Die Entschädigungsleistungen bei Unfällen, bei denen der Schädiger (d. h. dessen Kraftfahrzeug) nicht ermittelt werden kann, eine Haftpflichtversicherung nicht, nicht mehr oder in nicht ausreichender Höhe oder kein Deckungsschutz bestand oder das Versicherungsunternehmen insolvent geworden ist, können gegen den Entschädigungsfonds für Schäden aus Kraftfahrzeugunfällen geltend gemacht werden (§§ 12 bis 14 PflVG). Allerdings zahlt der Fonds nur subsidiär, wenn keine anderweitige Ersatzmöglichkeiten zur Verfügung stehen. Gleichzeitig mit der Entschädigungseinrichtung für Opfer von Unfällen mit Verursachern ohne Haftpflichtversicherungsschutz wird eine Entschädigungsstelle für Schäden aus Auslandsunfällen eingerichtet, gegen die inländische Geschädigte bei Auslandsunfällen ihre Ansprüche unter Umständen geltend machen können. Die Aufgaben und Befugnisse der Entschädigungsstelle werden von der Verkehrsopferhilfe e. V. Hamburg wahrgenommen.

Im Falle der Insolvenz eines Versicherungsunternehmens der Kfz-Haftpflichtversicherung kann ein den Versicherungsbestand übernehmendes Unternehmen die übernommenen Verträge nach § 15 PflVG durch bloße Information auf die eigenen Bedingungen umstellen.
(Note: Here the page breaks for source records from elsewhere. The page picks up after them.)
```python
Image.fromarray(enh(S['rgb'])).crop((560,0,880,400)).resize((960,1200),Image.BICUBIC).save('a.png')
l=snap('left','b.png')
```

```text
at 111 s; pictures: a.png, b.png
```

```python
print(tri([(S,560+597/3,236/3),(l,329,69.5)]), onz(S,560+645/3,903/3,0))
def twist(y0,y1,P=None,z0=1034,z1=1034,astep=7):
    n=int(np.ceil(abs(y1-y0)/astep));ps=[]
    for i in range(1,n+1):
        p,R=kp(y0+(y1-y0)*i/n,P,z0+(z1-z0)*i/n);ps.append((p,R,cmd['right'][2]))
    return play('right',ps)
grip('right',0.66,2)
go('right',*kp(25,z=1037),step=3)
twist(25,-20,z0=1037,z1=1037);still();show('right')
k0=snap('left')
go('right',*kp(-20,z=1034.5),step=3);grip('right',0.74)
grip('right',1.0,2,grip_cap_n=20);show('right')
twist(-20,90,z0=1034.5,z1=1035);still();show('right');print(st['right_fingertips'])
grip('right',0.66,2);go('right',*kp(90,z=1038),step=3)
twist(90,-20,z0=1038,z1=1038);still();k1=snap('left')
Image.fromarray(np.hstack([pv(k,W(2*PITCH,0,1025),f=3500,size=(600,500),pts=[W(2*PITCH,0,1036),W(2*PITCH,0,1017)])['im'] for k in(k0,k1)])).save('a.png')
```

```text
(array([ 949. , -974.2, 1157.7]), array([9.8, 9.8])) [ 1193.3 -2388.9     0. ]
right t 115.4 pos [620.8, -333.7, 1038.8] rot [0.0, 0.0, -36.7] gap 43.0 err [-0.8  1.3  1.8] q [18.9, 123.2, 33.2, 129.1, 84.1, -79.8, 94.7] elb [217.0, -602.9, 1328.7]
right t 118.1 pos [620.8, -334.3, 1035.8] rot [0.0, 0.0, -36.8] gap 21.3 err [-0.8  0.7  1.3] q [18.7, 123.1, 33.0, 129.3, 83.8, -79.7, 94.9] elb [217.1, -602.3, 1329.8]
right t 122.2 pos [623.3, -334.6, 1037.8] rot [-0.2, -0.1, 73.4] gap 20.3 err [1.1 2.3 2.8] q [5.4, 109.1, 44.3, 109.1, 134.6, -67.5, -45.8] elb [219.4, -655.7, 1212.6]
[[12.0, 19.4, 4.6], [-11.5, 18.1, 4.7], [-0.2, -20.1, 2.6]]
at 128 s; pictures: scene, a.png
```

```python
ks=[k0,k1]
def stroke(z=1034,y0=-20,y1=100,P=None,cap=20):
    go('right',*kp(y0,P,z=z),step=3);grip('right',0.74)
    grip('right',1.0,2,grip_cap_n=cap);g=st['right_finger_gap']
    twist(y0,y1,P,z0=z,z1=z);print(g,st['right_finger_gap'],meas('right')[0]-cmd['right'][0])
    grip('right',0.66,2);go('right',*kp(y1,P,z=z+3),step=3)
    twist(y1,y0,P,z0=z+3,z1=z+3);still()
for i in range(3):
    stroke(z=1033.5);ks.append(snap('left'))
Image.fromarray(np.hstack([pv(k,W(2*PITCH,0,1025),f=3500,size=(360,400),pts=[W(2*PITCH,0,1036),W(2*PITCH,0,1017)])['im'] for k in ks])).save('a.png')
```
Während Opfer von Verkehrsunfällen nach der Insolvenz eines Versicherers stets mit vollem Schadenersatz rechnen können, droht Unfallfahrern in vielen Fällen die persönliche Haftung und unbegrenzter Regress. Die Verkehrsopferhilfe verweist Unfallopfer wegen Schadenersatzforderungen zunächst auf eigene Versicherungen wie die Vollkasko, wegen Verdienstausfall auf Lohnfortzahlung durch den Arbeitgeber und wegen Ersatz von Behandlungskosten etwa auf Sozialversicherungsträger wie die zuständige gesetzliche Kranken- oder Unfallversicherung. Wenn diese Leistungen erbringen, können sie Rückgriff beim Unfallverursacher nehmen. Hat ein Unfallopfer den Verursacher in Anspruch genommen statt Schadenersatz bei der Verkehrsopferhilfe zu beantragen, kann dieser sich erst an die Verkehrsopferhilfe wenden, wenn er das Opfer entschädigt hat. Die Verkehrsopferhilfe wird dem Unfallfahrer aber nur ersetzen, was das Opfer nicht von einer eigenen Versicherung, dem Arbeitgeber oder Sozialversicherungsträgern bekommen kann. Das Pflichtversicherungsgesetz führt auf diese Weise bei Abwicklung von Unfallschäden, die der Kunde eines insolventen Versicherers verursacht hat, zu dem absurden Ergebnis, dass der Unfallverursacher umso besser steht, je schlechter das Unfallopfer versichert war.[2]

Beginn und Ende des Versicherungsvertrages

Die Kündigungsfrist beträgt bei der Kfz-Versicherung einheitlich einen Monat. Der Vertrag beginnt spätestens, auch rückwirkend, mit der Bezahlung des ersten Versicherungsbeitrages. Die Deckungszusage (Deckungskarte) vor der Fahrzeugzulassung ist von der späteren, fristgerechten Zahlung abhängig.

Sonderkündigungsrecht

Es gibt folgende Gründe, die eine außerordentliche Kündigung durch den Kunden ermöglichen:

  • Beitragserhöhung (z. B. Änderung der Typ- oder Regionalklasse; nicht jedoch bei Umzug)
  • Neuer Fahrzeughalter (Verkauf usw.) (Hinweis: Der Vertrag besteht indessen sonst weiter)
  • Schadensfall, der zur Regulierung eingereicht wurde.

Ruheversicherung

Bei der Außerbetriebsetzung oder bei Saisonkennzeichen bleibt der Versicherungsschutz aktiv. Bei erneuter Zulassung greift die Versicherung wieder in vollem Umfang und ein Versicherungswechsel ist nicht möglich.